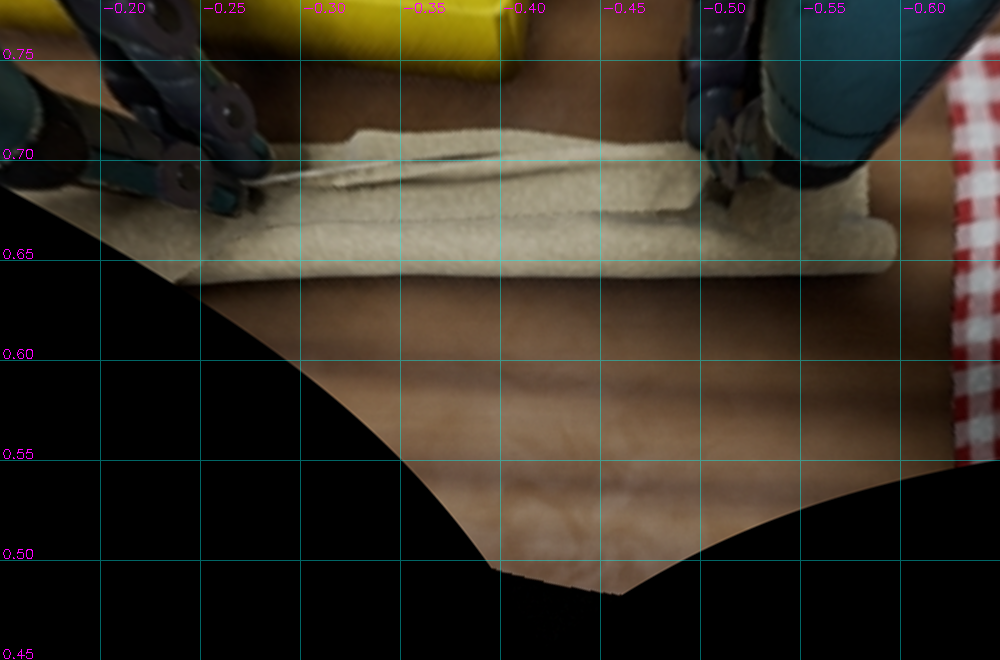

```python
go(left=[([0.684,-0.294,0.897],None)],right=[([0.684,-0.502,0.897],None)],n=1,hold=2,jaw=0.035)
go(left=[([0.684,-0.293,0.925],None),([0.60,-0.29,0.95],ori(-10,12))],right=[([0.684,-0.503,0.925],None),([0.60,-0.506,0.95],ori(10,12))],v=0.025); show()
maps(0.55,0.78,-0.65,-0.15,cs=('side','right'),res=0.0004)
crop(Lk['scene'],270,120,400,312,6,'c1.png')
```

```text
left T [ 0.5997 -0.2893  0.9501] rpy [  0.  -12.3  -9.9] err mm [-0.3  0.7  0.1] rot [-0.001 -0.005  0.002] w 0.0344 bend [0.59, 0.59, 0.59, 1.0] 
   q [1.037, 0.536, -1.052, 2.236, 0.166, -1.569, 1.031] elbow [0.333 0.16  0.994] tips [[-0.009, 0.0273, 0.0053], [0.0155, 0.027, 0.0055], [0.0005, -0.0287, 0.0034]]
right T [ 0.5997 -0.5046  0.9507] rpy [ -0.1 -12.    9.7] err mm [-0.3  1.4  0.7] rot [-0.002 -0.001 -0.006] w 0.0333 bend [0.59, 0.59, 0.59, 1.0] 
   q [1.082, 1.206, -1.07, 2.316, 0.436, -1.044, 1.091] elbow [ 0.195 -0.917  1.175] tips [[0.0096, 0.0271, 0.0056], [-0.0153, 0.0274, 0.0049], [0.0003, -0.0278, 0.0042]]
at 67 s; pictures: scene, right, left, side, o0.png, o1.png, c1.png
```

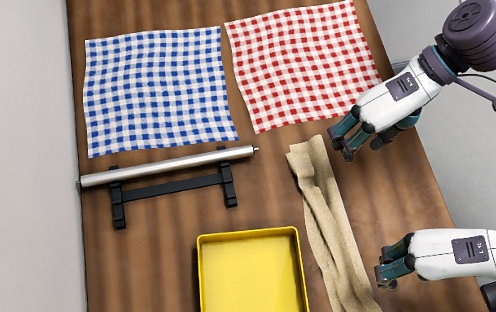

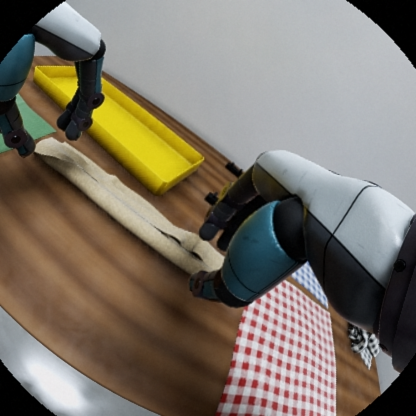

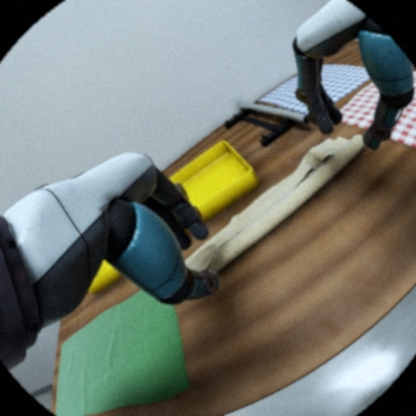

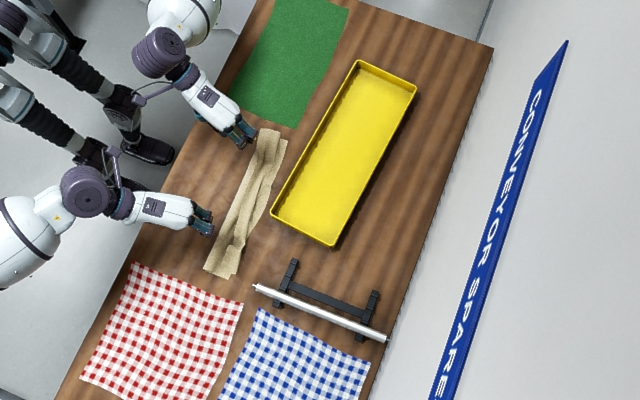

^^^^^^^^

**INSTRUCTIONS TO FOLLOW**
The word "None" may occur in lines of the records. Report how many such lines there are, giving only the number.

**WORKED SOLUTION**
2